Application to redevelop the Crimble Restaurant site into luxury homes approved despite fire safety concerns

Date published: 21 October 2022


The transformation of a former restaurant into a six-home development that fire engines would ‘struggle to get to’ has been approved at a planning committee meeting at Number One Riverside on 20 October.

Rochdale Council’s planning committee believed changing the use of the historic Crimble Hall building was acceptable despite councillors’ concerns regarding green belt encroachment and the fact it does not meet fire service requirements.

The scheme for Crimble Hall includes demolishing ‘much of the existing building’ – although not the original structure or features.

It would also see five (revised from seven in the original application) new ‘executive homes’ built at the three-acre site between Rochdale and Heywood.

The additional dwellings, designed to be larger, higher-value family homes would be accessed by Crimble Lane, which Councillor Peter Malcolm, who was formerly in the fire service, was not convinced would fit a fire engine comfortably.

 

The new site layout for the Crimble Hall site. Photo - Paul Butler Associates site layout and landscape plan for Richmond Berkeley Ltd
The new site layout for the Crimble Hall site.
Photo - Paul Butler Associates site layout and landscape plan for Richmond Berkeley Ltd

 

This was a concern for Greater Manchester Fire and Rescue Service as well who recommended a sprinkler system to allow longer response times – this was not made mandatory by the planning team despite the applicant saying they would oblige.

“I do not think a fire engine would get up there,” Councillor Malcolm said.

Planning officers stated that it was not a problem when the restaurant was active, which is why they have not taken forward GMFRS’ recommendation.

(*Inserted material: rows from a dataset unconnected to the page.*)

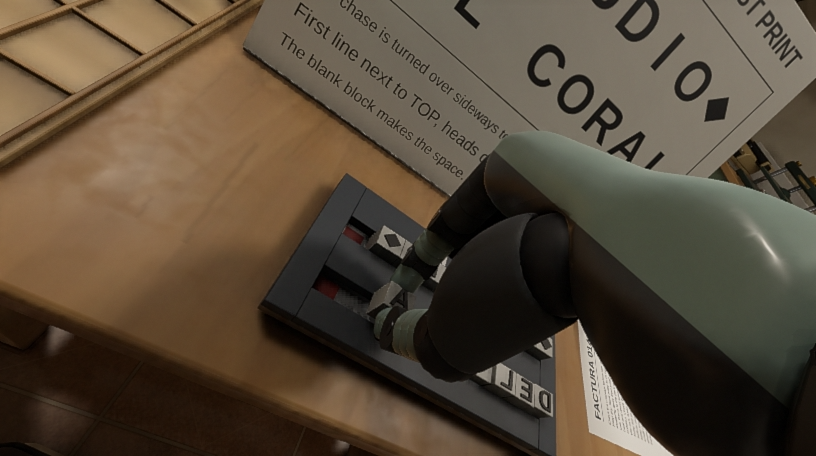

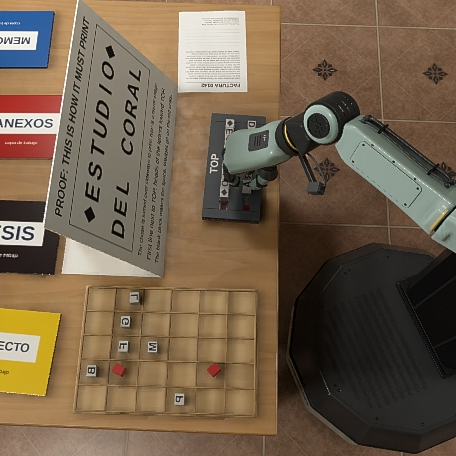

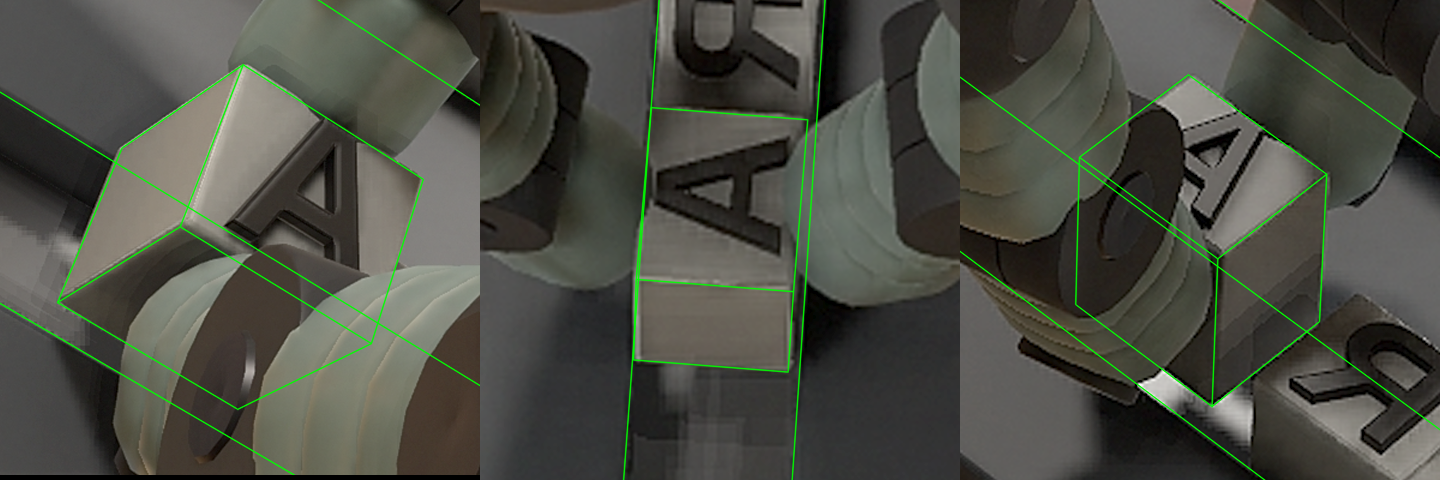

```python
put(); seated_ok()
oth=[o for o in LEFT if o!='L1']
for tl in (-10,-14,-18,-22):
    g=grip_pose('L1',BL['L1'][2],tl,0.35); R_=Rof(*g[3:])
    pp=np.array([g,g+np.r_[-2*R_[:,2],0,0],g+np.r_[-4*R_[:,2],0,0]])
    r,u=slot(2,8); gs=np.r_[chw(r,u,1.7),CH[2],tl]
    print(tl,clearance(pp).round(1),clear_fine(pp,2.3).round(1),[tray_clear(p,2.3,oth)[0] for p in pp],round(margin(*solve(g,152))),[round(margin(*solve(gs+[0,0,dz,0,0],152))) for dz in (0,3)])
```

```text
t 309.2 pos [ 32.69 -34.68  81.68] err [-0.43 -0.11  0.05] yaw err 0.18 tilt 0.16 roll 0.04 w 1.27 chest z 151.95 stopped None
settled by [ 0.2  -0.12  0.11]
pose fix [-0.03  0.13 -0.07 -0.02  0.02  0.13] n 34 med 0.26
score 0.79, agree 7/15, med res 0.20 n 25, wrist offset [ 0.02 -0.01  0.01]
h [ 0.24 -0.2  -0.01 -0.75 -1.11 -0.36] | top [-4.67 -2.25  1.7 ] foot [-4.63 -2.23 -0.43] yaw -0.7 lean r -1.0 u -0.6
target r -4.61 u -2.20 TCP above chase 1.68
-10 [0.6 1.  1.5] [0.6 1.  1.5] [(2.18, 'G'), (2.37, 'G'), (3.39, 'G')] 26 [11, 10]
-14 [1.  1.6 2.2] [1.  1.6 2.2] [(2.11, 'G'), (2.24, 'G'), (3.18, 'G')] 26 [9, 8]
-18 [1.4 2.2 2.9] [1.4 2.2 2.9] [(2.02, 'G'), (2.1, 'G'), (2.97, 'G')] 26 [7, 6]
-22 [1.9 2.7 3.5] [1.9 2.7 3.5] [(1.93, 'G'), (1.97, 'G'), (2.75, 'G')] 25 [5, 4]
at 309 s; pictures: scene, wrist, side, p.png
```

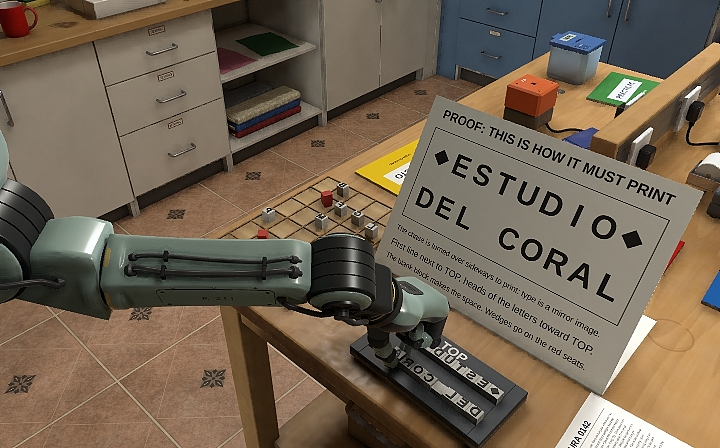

They deemed a restaurant to be more of a fire risk than six homes.
 


The layout of the site means the development would go into green belt land, which raised the eyebrows of councillors Stephen Anstee, Peter Winkler and Billy Sheerin. They all said this application ‘does not meet the special circumstances’ to build on green belt.

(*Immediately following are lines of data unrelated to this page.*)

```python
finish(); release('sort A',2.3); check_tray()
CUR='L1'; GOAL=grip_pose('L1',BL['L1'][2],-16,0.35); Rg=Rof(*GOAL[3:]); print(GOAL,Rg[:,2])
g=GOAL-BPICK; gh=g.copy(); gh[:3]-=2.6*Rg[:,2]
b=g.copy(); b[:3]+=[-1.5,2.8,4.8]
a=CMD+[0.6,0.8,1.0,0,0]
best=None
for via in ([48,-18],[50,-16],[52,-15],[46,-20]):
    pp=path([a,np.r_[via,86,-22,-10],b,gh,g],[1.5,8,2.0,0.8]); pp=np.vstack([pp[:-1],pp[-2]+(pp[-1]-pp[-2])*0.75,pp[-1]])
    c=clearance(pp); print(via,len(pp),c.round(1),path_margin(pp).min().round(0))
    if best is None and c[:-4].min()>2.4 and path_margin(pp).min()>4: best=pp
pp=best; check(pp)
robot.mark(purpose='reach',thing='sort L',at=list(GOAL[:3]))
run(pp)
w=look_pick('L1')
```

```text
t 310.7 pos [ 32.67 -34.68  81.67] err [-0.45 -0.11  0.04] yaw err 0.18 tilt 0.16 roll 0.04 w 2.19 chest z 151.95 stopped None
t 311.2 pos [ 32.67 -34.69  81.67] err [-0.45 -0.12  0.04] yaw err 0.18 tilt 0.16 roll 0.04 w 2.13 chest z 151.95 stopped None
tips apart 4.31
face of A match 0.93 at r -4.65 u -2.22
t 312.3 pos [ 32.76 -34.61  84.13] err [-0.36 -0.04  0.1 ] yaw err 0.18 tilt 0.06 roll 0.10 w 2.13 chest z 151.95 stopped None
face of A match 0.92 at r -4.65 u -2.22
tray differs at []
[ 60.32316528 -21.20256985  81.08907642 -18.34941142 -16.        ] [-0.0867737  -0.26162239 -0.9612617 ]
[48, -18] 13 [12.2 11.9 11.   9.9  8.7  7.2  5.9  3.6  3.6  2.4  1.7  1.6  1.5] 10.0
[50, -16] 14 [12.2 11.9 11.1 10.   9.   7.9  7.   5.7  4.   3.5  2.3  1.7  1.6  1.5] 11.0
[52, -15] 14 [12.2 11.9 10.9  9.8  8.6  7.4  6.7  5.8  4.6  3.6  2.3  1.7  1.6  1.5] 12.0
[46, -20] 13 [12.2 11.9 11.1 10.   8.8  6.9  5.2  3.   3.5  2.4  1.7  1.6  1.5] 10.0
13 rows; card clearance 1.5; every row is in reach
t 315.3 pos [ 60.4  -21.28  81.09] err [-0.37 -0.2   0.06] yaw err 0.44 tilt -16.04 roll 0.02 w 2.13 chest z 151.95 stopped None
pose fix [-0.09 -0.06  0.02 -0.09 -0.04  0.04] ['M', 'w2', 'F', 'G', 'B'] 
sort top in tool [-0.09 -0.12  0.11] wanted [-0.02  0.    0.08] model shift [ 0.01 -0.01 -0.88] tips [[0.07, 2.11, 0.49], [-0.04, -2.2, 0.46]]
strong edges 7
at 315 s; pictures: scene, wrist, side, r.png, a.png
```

Officers hit back at this by stating that the redistribution of the land meant there would actually be more green space after the development was complete. Jennifer Heywood, representing the neighbouring Crimble Hall Farm, addressed the committee to raise her objections.

“I have responded in writing to this but I have received no response,” she said. “Access is the main issue for me.

“We have three generations of farmers who have lived there and there is a private, unadopted road and we don’t want to get in disputes with people going down there. I also want you to consider the legacy left in this area once they have taken their money and left.

“We don’t want that lane to become a rat run.”

She accepted that Crimble Hall needed to be brought back into use, but didn’t want the farm to suffer from people encroaching on their land and blocking up the lanes – to the detriment of their livestock.

A condition in the approval, which was passed by a tight margin, was included to provide Jennifer and her family with a copy of the decision stating their rights if people decided to create access to their fields. 

Dom Murphy, who represented the applicant at the committee meeting, assured councillors that all the pre-20th century elements of the Hall would remain intact – only the elevations added by the restaurant would be axed. He hoped that this plan would bring back a historic building into the community.